Key strategic benefits:
- Expanded TAM: Access to high-volume clinical diagnostics markets
- Recurring Revenue: BD's reagent and consumables business provides stickier revenue streams
- Geographic Reach: Combined sales and service network across global markets
- R&D Synergies: Cross-pollination between analytical science and diagnostic development
Waters' Pre-Deal Financial Position
Waters entered the combination from a position of financial strength:
| Metric | Q4 2025 | Q3 2025 | Q2 2025 | Q1 2025 |
|---|---|---|---|---|
| Revenue | $932M | $800M | $771M | $662M |
| Net Income | $225M | $149M | $147M | $121M |
| Gross Margin | 61.1% | 59.0% | 58.3% | 58.2% |
| Cash | $588M | $459M | $367M | $383M |
| Total Debt | $1.4B | $1.5B | $1.6B | $1.5B |
*Values retrieved from S&P Global
The company's legacy business showed solid momentum heading into the deal, with Q4 revenue up nearly 7% year-over-year and improving gross margins.
What to Watch
Near-term: Waters will need to refinance the 364-day $3.5 billion tranche before February 2027. Management will likely tap the investment-grade bond market given favorable rates.

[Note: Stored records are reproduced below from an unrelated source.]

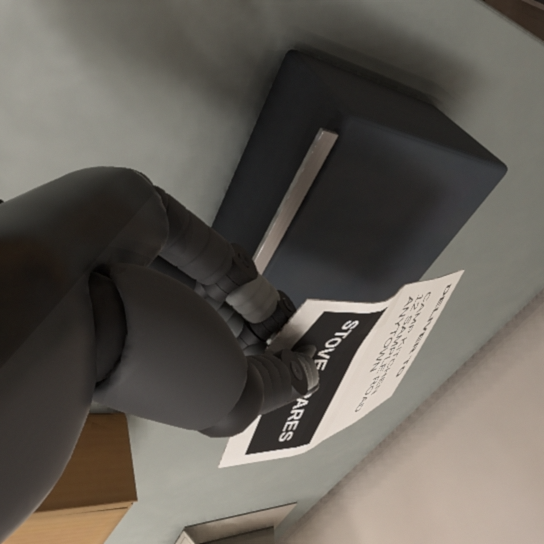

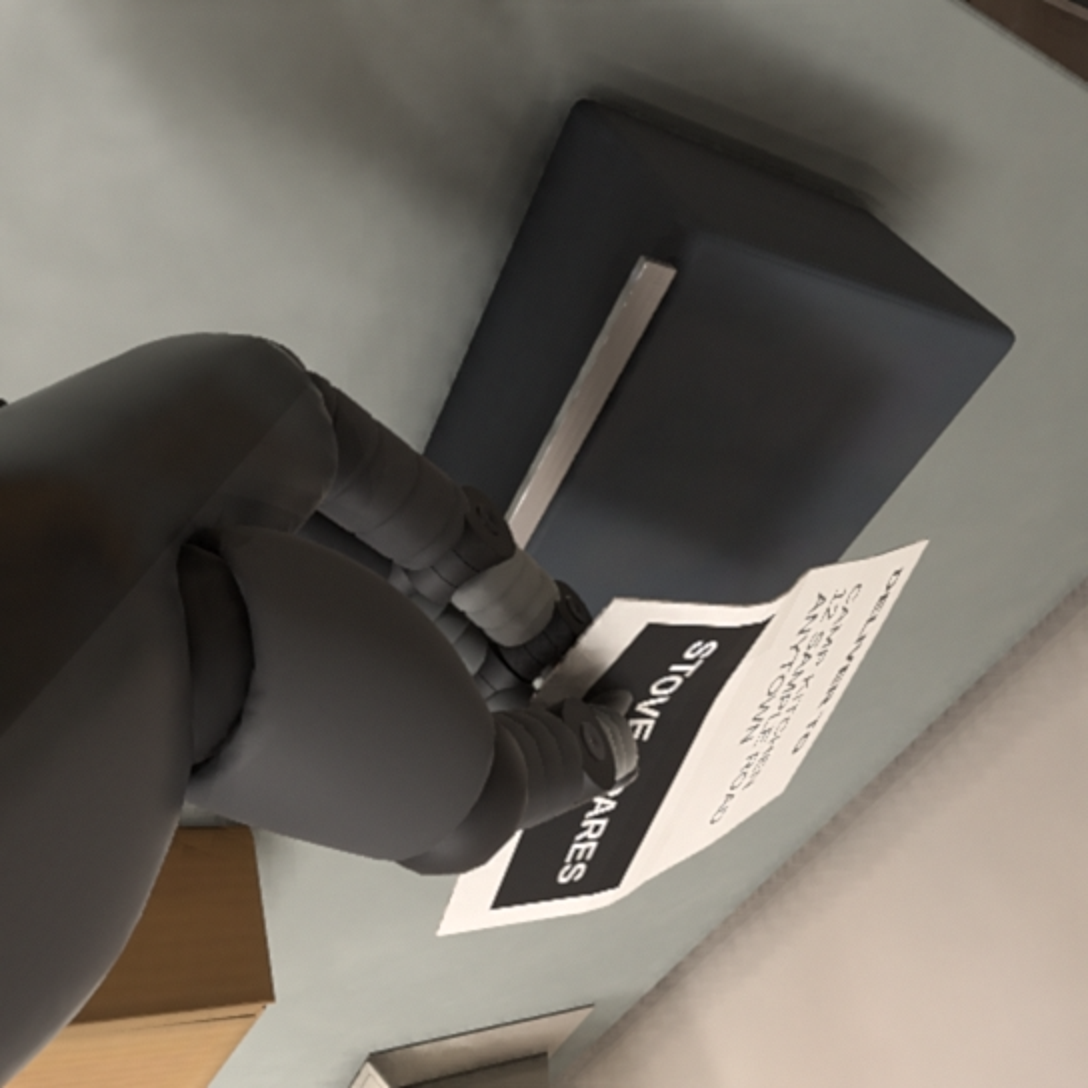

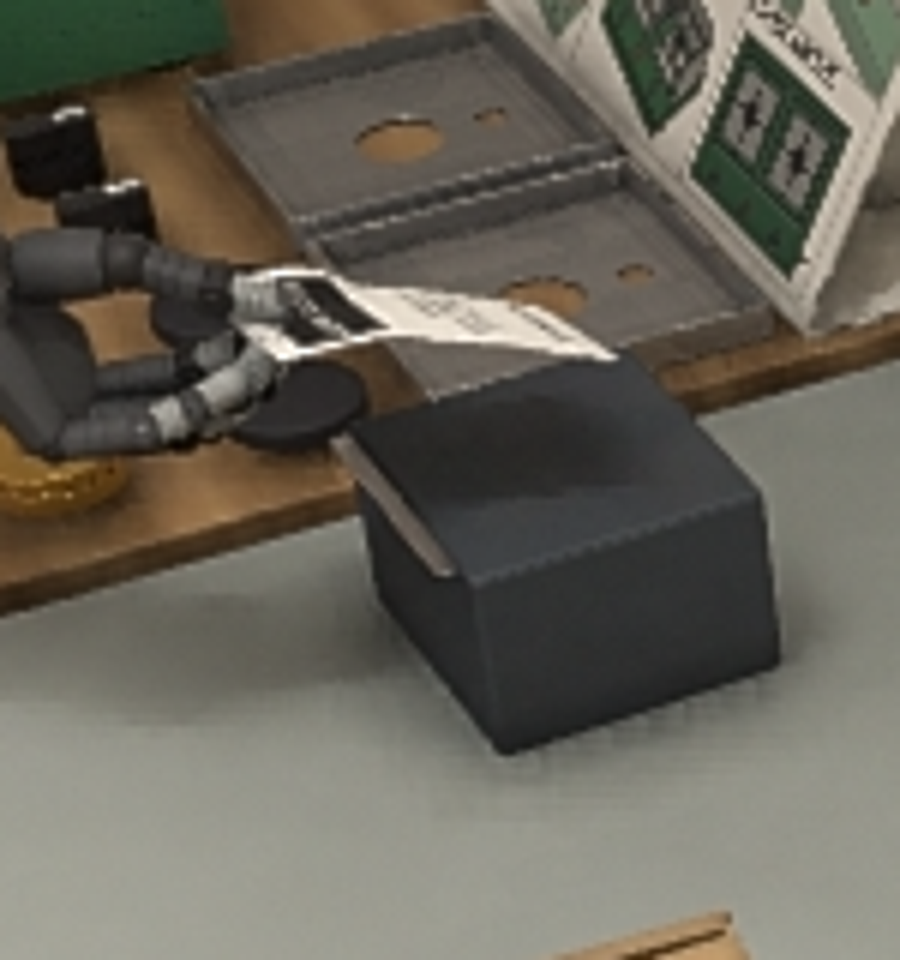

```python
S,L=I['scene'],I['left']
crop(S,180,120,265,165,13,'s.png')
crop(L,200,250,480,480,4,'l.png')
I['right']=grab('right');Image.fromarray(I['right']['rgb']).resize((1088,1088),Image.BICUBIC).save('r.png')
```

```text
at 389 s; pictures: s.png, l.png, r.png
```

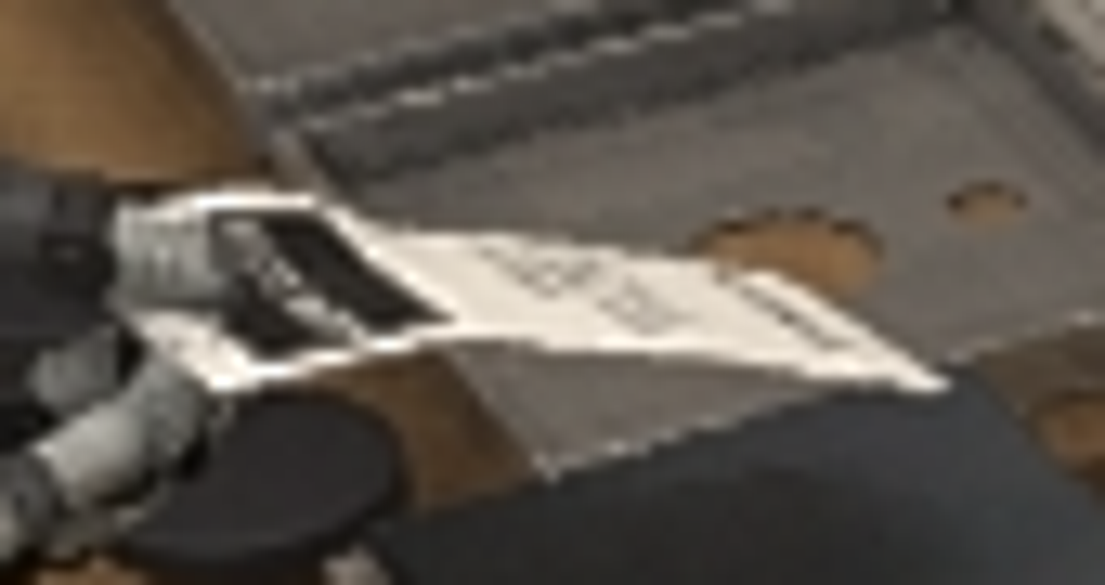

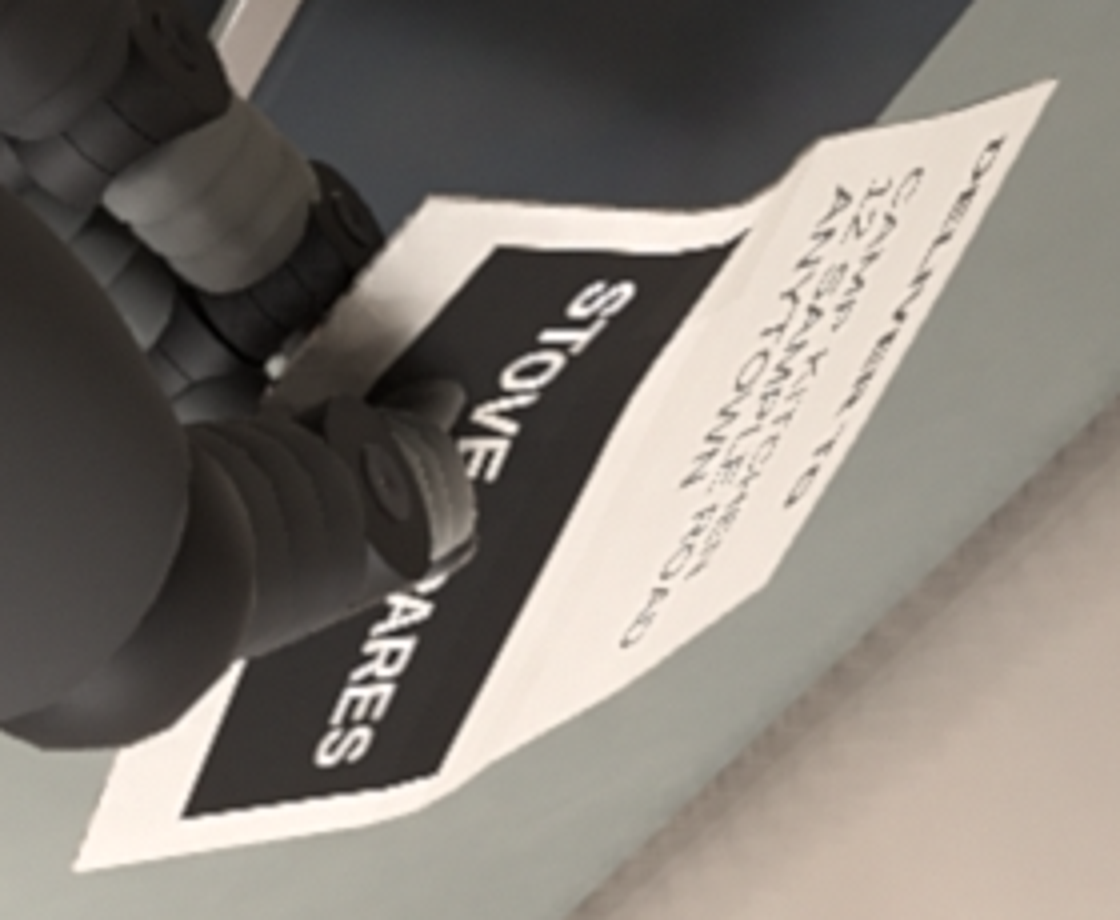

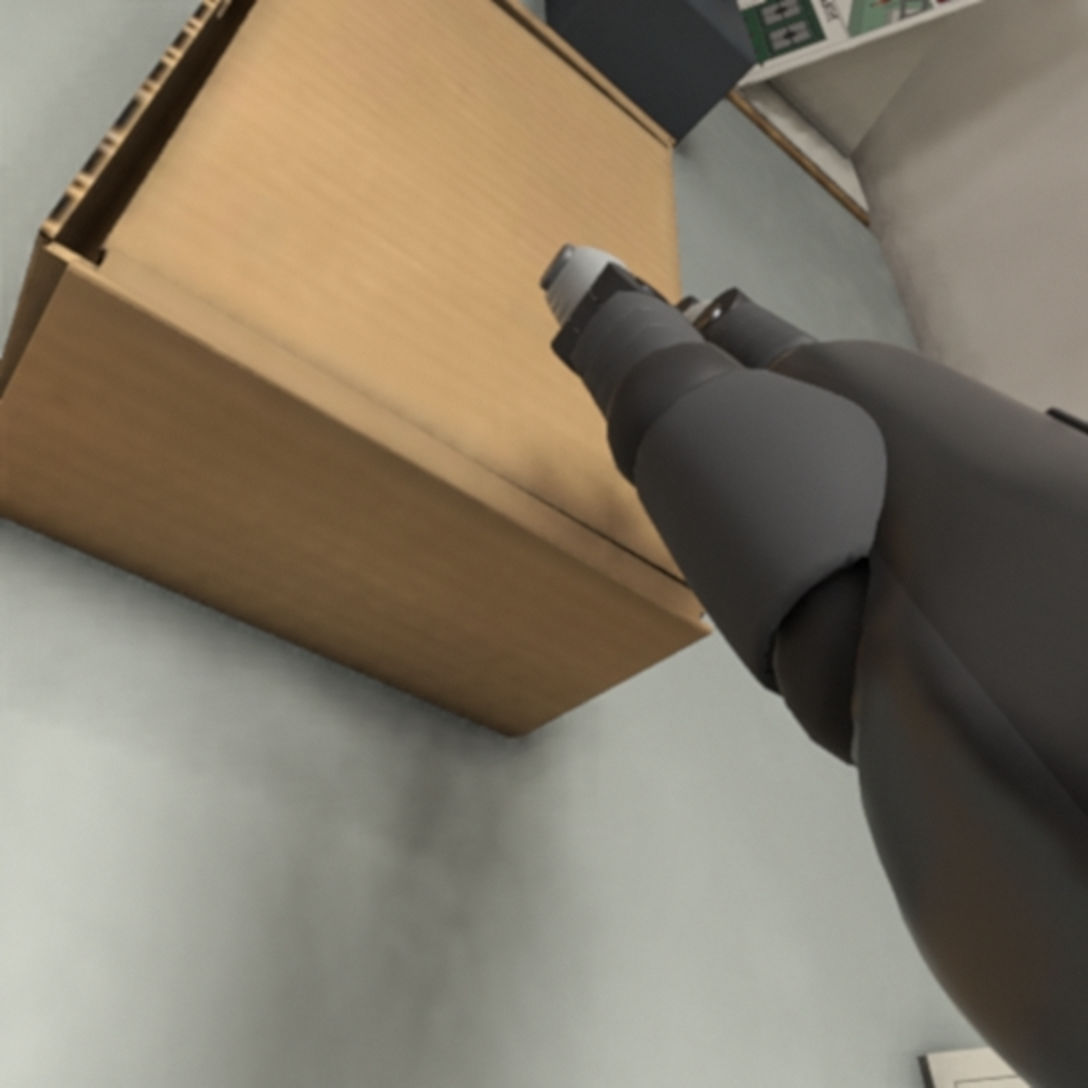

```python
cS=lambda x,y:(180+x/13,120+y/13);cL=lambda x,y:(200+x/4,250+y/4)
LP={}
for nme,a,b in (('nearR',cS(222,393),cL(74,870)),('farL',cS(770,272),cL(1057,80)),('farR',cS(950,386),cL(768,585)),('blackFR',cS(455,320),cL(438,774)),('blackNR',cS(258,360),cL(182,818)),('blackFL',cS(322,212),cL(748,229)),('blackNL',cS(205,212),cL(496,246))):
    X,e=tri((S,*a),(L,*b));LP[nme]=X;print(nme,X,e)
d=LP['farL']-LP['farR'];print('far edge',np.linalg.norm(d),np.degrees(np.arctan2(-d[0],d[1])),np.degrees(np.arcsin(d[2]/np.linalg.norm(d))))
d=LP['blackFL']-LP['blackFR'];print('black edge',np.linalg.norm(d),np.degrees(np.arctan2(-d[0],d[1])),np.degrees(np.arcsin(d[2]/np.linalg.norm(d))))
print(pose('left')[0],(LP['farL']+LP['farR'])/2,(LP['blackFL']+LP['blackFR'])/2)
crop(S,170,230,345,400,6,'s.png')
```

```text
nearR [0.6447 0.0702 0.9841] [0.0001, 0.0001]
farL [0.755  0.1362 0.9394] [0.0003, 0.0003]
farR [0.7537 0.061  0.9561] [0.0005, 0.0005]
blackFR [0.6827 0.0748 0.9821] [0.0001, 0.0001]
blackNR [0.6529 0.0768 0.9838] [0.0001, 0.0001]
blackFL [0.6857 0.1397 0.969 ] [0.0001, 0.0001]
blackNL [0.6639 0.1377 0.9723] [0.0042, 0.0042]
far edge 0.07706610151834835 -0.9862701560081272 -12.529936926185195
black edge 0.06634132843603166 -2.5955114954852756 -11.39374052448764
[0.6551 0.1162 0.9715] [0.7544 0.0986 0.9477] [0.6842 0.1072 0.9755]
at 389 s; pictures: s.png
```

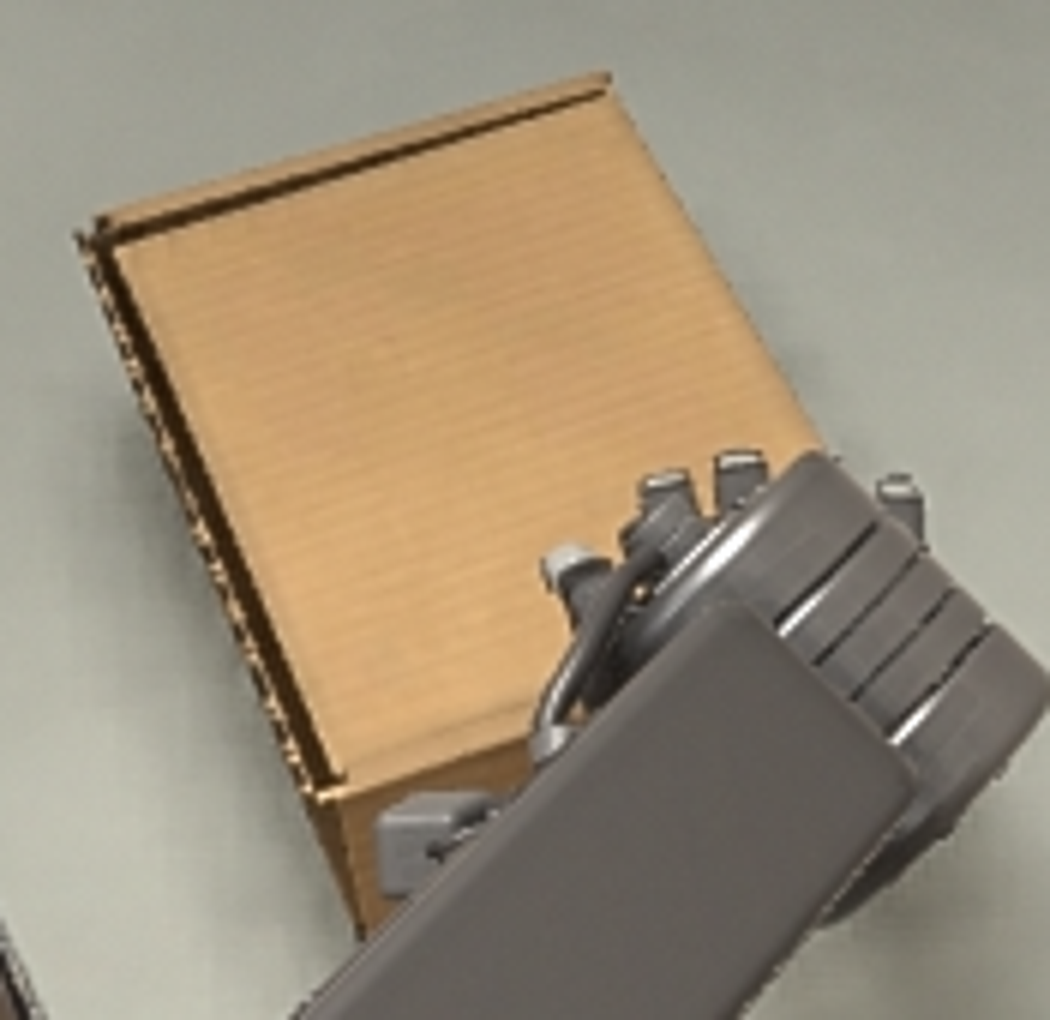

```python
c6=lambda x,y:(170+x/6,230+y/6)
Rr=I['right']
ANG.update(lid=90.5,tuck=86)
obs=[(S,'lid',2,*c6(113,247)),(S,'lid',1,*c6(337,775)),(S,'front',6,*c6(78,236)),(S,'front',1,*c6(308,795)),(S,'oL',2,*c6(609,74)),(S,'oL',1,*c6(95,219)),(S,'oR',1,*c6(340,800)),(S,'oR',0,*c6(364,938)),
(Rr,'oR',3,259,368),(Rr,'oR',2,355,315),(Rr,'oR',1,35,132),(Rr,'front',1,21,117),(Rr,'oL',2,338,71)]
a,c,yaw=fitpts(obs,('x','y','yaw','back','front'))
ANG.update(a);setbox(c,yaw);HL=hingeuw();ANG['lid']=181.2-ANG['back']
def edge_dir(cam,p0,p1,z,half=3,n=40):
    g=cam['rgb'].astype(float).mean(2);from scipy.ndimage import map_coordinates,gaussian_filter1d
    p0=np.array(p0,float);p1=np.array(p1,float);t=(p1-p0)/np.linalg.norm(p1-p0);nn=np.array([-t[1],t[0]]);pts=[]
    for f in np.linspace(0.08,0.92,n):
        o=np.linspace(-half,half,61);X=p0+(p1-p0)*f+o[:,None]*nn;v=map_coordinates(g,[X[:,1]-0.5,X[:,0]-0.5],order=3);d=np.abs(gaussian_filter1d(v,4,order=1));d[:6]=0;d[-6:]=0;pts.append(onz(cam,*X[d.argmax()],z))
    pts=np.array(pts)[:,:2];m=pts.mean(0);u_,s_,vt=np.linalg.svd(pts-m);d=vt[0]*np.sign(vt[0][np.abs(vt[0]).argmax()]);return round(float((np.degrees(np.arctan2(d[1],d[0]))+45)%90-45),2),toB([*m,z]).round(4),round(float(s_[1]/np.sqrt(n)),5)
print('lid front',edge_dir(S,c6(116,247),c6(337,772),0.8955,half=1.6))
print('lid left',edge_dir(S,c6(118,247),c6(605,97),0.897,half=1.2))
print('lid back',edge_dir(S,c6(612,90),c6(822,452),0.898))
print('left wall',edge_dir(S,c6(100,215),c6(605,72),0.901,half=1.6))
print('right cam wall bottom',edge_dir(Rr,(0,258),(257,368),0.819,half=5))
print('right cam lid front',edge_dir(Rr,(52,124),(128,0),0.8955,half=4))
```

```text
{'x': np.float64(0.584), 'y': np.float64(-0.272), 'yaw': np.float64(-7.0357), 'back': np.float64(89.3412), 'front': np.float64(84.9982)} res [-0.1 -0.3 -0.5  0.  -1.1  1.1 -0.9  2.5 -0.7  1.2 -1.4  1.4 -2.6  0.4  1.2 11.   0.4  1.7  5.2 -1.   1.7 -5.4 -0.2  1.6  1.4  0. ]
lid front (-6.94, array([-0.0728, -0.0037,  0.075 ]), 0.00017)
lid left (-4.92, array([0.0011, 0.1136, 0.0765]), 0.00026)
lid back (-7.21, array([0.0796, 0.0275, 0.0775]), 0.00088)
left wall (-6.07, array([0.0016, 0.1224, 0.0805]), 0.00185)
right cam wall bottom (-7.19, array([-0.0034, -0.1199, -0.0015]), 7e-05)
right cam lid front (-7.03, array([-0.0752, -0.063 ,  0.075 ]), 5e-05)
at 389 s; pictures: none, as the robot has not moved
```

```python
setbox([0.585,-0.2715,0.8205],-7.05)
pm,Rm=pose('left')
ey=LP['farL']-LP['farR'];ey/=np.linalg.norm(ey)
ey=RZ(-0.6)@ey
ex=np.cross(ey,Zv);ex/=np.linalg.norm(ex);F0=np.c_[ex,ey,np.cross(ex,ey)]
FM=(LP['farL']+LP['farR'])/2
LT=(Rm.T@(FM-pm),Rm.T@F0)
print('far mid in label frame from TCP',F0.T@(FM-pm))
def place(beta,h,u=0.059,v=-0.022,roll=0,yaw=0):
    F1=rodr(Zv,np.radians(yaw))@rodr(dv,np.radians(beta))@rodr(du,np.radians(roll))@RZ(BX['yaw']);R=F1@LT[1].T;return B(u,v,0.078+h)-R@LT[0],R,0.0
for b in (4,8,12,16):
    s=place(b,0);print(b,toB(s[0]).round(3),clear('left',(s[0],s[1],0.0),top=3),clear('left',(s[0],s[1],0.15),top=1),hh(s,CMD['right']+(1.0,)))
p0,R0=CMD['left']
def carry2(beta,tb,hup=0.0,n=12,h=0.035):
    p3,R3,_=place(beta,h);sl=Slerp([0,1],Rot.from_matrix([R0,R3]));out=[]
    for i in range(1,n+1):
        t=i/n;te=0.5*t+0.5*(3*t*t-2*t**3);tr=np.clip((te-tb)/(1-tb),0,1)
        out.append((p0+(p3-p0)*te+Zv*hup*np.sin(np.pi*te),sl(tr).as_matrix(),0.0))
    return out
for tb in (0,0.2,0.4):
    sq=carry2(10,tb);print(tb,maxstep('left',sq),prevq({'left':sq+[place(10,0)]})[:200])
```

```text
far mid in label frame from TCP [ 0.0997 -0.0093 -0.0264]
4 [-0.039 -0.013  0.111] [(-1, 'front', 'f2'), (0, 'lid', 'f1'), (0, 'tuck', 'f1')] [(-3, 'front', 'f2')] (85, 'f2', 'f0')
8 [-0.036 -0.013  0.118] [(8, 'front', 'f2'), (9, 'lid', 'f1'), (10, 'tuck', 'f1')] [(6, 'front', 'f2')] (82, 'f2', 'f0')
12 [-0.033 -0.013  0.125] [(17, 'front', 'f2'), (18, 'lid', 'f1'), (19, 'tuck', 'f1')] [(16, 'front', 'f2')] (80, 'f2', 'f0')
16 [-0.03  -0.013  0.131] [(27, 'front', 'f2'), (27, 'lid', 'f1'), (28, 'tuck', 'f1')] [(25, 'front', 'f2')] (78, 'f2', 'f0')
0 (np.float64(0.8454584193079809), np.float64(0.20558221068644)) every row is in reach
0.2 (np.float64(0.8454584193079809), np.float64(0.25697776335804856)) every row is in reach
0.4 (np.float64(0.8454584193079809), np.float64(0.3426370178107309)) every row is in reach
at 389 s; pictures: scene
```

Integration execution: Successfully merging four distinct business units—each with different customers, sales motions, and go-to-market strategies—will test management's integration capabilities.
Synergy realization: The market will closely track progress toward any announced cost and revenue synergy targets as the companies combine operations.
BD's transformation: With the divestiture complete, BD is now a focused MedTech company. Watch for potential tuck-in acquisitions as it redeploys capital toward its core medical devices and systems business.